If you’re beginning to wade into the waters of Robotic Process Automation or RPA, you’re not alone. According to Gartner, RPA software grew 63.1% in 2018, to $846 million, making it the fastest-growing segment of the global enterprise software market. Banks — with many legacy systems — are leading the way in RPA adoption. In one striking example, financial services organizations make up 51% of RPA adoption in Canada.
What kinds of opportunities are driving RPA growth in banking?
Banks lead in automation for a number of reasons. Systems are both legacy and mission-critical, making wholesale replacement risky. People are heavily involved in many tasks, and the regulatory environment adds to the number of processes that need to be performed. Finally, consumers demand digital banking, increasing requirements for banking speed and agility.
These drivers of automation have enabled RPA to penetrate huge areas of bank operations, including:
- Opening and closing accounts
- Processing loan applications
- Performing back-office functions for trades
- Ensuring compliance and KYC requirements are met
- Automating accounting processes and checks
- Performing risk management analyses such as stress tests
- Resolving customer service requests
- Automating HR tasks
How do you identify processes and tasks that are best suited for RPA?
This list of commonly-automated bank operations is more a list of destinations than a roadmap for your RPA initiative. To get started, you need to first identify possible areas for improvement with optimal “scores” in three categories: repetitiveness, potential KPI improvements, and project scope. We’ll discuss each category in turn.

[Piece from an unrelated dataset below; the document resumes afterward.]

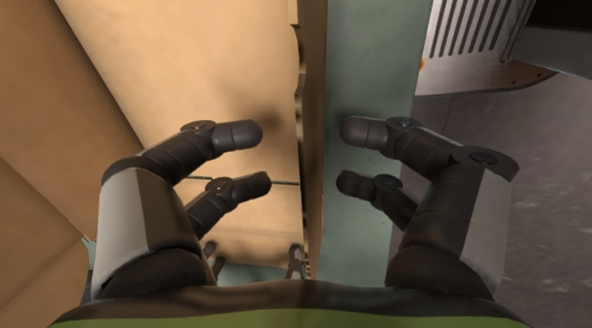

1. Highly repetitive tasks
RPA articles inevitably bring up “repetitiveness” as the primary characteristic of tasks and processes that should be automated. But what does repetitive mean, specifically? Here are some considerations:
- Paper to application and application to application — Data entry, whether entering information from paper forms and print outs or from one system to another, is a classic RPA use case. Applications for loans or new accounts are great examples of data entry tasks. Of course, even new digital banking applications may seem automated from the customers’ perspective, but the data collected on a website may need to be manually entered into a back-end system.

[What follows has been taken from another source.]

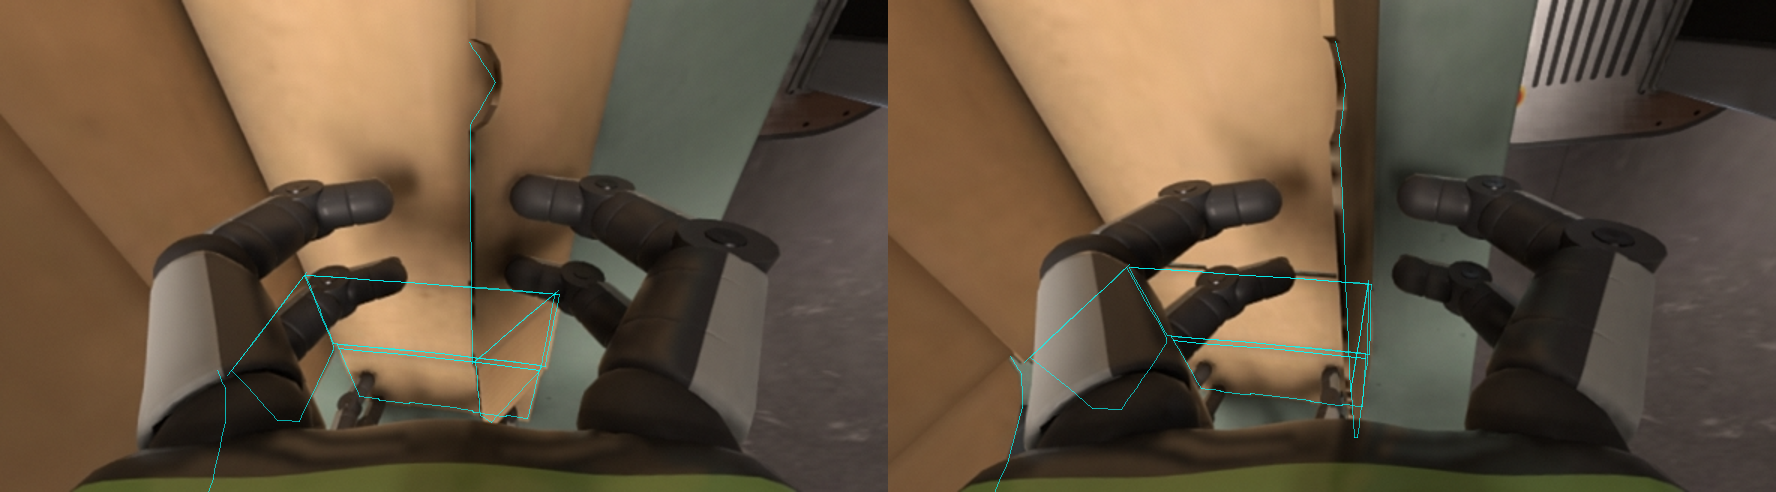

- External systems checks — Credit checks and other data collection tasks involving external systems are a part of many banking processes, often required by regulations.
- Comparisons of values and conditional checks — Ensuring that values match in more than one system or dataset corrects errors. Finance department tasks like bank account reconciliation and accounts payable are examples of this sort of repetitiveness. Other examples are quality checks; finding and closing zero-balance accounts is an example of scanning for a condition in a system and automating action once a condition is met.
- Required steps and prescribed options — If a task or process has steps that are required — either by regulation, policy, or practice — then this activity may be appropriate for RPA. The steps should be the same or have limited variation each time that they are executed. If there are options in the process, each path should also have defined steps.
2. Meaningful KPI improvements
Another category to consider is the expected upside in cost or time reductions, improved quality, top-line improvement, and/or increased customer satisfaction. Whether you choose loan processing or trade execution, certain processes are more important for your business, and there are examples available to help you benchmark expected returns. Keep in mind that big initial wins don’t come by automating whole processes. See this post on the 4 Stages of an Effective RPA Initiative.
3. Ideal project scope
The last consideration is to take stock of your RPA readiness and select projects that are right-sized. A tactical project that improves the lives of employees is entirely appropriate for a pilot, when a primary objective is to garner support for RPA within your organization. In an early stage of RPA readiness, it can be disastrous to take on a large, complex process.
Consider these aspects of a project when assessing complexity:
- How many people does the process touch? Does the process span multiple people and divisions? Have you considered the human aspects of RPA adoption? How many systems are involved?
- How mission-critical is the process? Have you tackled easier tasks and processes before trying your most important process for creating value? Do you have the expertise and buy-in to handle a high-profile project?
- How hardened is the process? Do you really understand the process? Is the “happy path” scenario assumed, when in reality, exceptions are the norm?
As you get deeper into RPA, tactical wins lead to more complex optimizations that touch more of your organization. Selecting the right projects, particularly at the beginning, helps you to navigate to greater efficiencies to edge out competition and ultimately serve customers better.